Cheney High School sophomore Travis Williams said he never thought the project would work. “Kids are lazy,” said Williams, adding that he also fits that description.

His experience over the course of two years, however, has proven him wrong. “I remember I lost 10 pounds in the span of a month. I remembered how light I felt. I was running, and I was able to run faster and faster.”

Williams has now lost 45 pounds.

Cheney began its partnership with the Empire Health Foundation two years ago. East Valley School District and The Community School in Spokane partnered with the organization last fall. Students in those schools are losing some weight too, Lyman said, “but there’s still more work to do” in all three locations.

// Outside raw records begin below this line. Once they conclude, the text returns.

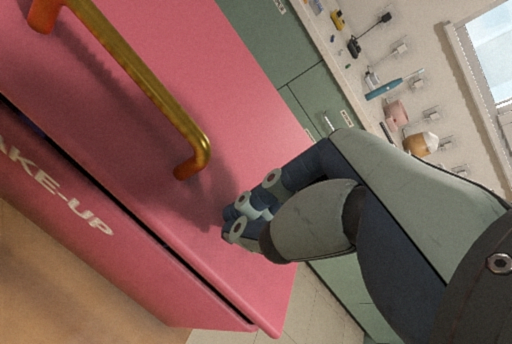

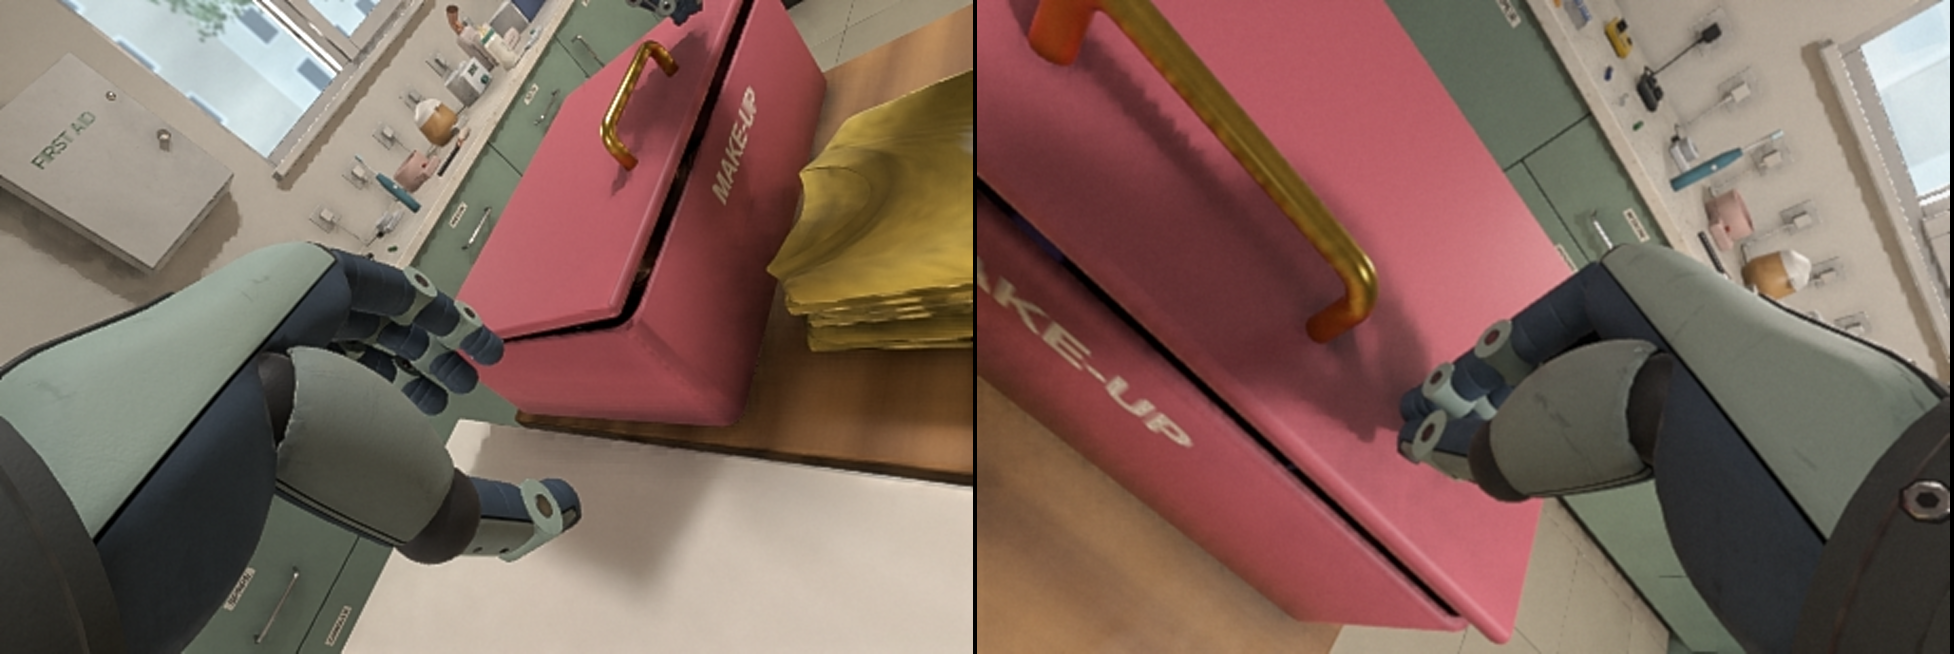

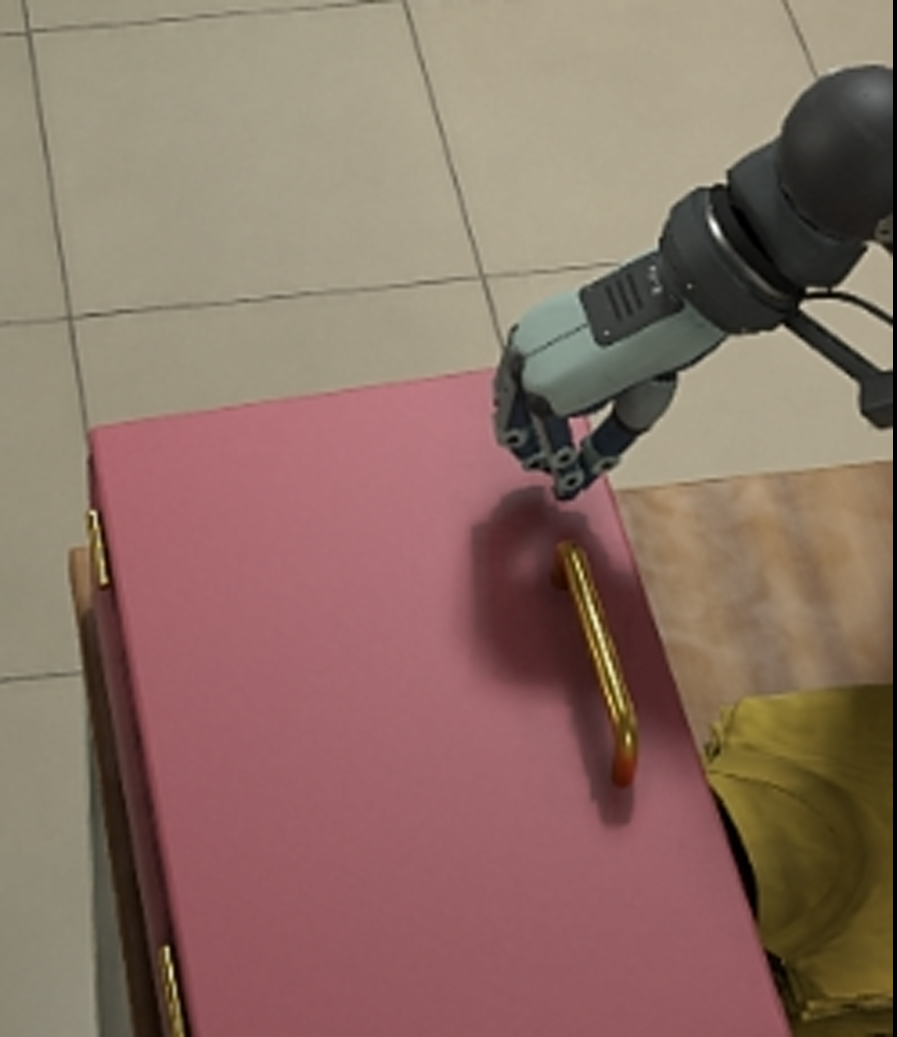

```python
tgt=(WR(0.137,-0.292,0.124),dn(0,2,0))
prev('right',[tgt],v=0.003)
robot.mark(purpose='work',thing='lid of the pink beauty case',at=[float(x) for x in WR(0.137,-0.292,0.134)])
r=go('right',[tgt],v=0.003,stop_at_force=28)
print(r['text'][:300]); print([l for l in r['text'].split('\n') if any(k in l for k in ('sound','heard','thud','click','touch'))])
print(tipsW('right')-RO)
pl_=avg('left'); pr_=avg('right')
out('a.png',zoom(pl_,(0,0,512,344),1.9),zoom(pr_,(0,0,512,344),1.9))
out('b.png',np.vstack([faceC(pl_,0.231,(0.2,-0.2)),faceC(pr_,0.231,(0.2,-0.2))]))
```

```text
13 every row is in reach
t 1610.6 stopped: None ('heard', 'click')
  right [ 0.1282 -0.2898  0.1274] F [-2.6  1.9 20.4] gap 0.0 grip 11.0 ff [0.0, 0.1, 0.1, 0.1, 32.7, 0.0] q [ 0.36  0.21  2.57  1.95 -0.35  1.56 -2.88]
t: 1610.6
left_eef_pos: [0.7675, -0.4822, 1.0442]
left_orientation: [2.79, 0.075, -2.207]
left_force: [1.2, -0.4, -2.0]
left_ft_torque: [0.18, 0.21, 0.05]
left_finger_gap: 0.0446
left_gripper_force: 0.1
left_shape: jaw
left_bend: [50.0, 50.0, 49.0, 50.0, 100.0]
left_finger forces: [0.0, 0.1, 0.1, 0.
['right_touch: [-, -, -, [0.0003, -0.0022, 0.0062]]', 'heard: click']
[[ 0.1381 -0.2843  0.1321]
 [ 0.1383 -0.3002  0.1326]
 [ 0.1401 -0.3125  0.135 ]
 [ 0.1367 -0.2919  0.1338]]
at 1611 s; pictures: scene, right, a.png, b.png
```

From-scratch school lunches include teriyaki chicken with rice instead of a corn dog or cheeseburger. Baked chips and pretzels have replaced greasy potato chips in middle and high school vending machines. Lessons about why certain foods are healthy are being taught in the classroom. Exercise programs and activities are incorporated into recesses and class time.

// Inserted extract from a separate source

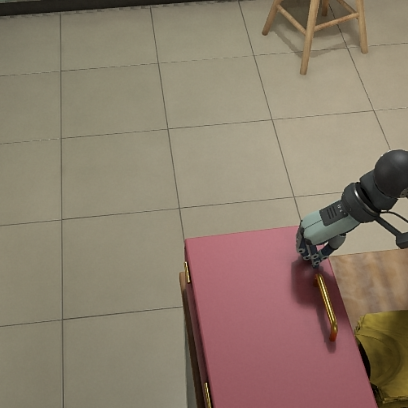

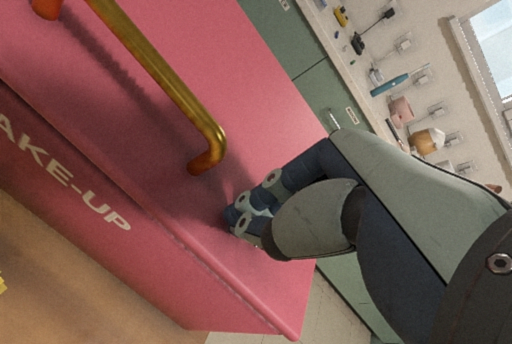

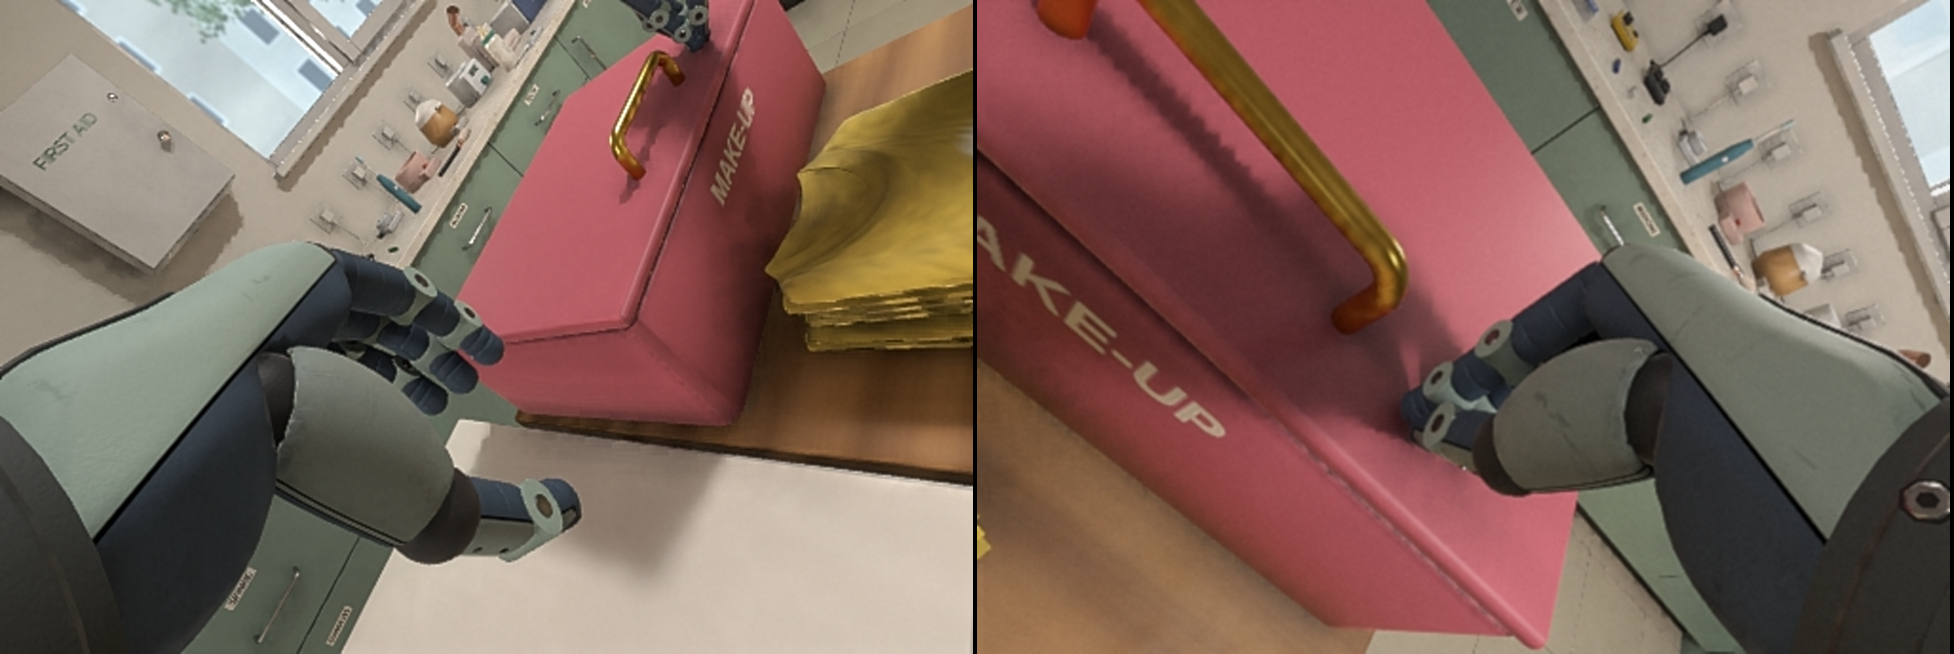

Cheney sophomore Michael Ferguson said at first the new foods left him unsatisfied, “but now I can get as many fruits and vegetables as I want, which is what I was supposed to be getting, and that fills me up.”

Nationally, more than 31 percent of youths age 10 to 17 are overweight or obese, studies show. The National Survey of Children’s Health places Spokane County and Washington rates each around 25 to 26 percent.

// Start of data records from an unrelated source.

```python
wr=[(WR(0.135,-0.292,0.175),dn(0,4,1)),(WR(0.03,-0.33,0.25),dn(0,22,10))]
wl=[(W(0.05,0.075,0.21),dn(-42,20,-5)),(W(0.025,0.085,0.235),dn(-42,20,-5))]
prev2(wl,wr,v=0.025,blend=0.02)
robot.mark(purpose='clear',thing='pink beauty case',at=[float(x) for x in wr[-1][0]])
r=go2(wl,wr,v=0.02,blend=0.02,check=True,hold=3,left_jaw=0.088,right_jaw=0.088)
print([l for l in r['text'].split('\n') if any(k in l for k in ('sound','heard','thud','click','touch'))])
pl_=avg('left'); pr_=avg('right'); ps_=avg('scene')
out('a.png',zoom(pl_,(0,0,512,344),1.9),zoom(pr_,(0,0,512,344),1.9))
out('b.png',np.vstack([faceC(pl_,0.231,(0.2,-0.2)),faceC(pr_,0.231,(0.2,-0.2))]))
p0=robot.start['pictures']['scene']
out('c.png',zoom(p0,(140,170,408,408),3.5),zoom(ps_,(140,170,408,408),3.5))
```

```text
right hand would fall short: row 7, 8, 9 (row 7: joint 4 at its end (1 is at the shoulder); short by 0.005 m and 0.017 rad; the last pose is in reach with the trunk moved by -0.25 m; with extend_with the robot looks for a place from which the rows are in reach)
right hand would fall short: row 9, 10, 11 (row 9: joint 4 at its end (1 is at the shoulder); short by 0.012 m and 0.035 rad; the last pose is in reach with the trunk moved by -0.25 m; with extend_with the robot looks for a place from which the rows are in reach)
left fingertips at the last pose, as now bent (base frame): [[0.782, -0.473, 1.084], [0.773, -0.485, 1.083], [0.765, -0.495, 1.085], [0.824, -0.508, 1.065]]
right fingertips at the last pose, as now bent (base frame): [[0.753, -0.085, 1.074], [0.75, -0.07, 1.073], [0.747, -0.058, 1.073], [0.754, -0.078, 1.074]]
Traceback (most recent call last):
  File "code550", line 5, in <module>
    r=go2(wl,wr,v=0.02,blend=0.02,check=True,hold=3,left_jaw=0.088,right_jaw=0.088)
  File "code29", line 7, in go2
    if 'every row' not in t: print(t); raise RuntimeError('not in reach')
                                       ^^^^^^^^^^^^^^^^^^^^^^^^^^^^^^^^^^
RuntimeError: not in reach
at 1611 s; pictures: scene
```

The foundation is committed to working on this issue for at least one more year and possibly four additional years, Lyman said.

Martin, of the Cheney district, said the changes have to go beyond school meals.

Water and 100 percent fruit juices have replaced sugary sodas in vending machines. For classroom parties, healthy options are encouraged, such as smoothies or veggies for dipping or fruit kabobs, Martin said. Recess is more structured, with games that kids of all athletic abilities can play at least twice per week.

At the high school level, the foundation helped buy 22 new exercise machines for a cardio center. The machines are being used before and after school as well as in some physical education programs.

“The cardio room is awesome,” Ferguson said.

Spokane Youth Sports Association will partner with Cheney School District at three of the five elementary schools to offer after-school activities such as soccer, track or Zumba, Martin said.

Also, the district received a federal Farm-to-School grant to buy local produce to feature each month. In addition to children having the opportunity to eat local food, they’ll learn about the food in the classroom, and recipes featuring the item are being sent home.

Health officials will only know over an extended period of time if what they are doing is making a difference in the students’ weight.

“There’s enough information that tells us we should continue the interventions, but it will take interventions in other school districts to see if this is working,” Daratha said. That’s one reason why the foundation is working with numerous schools and districts in the region.

“The intent is to follow students for several years, so we can answer some of the questions about sustained change and the health of the child,” he said. “That’s the potential here. It could be really quite dramatic.”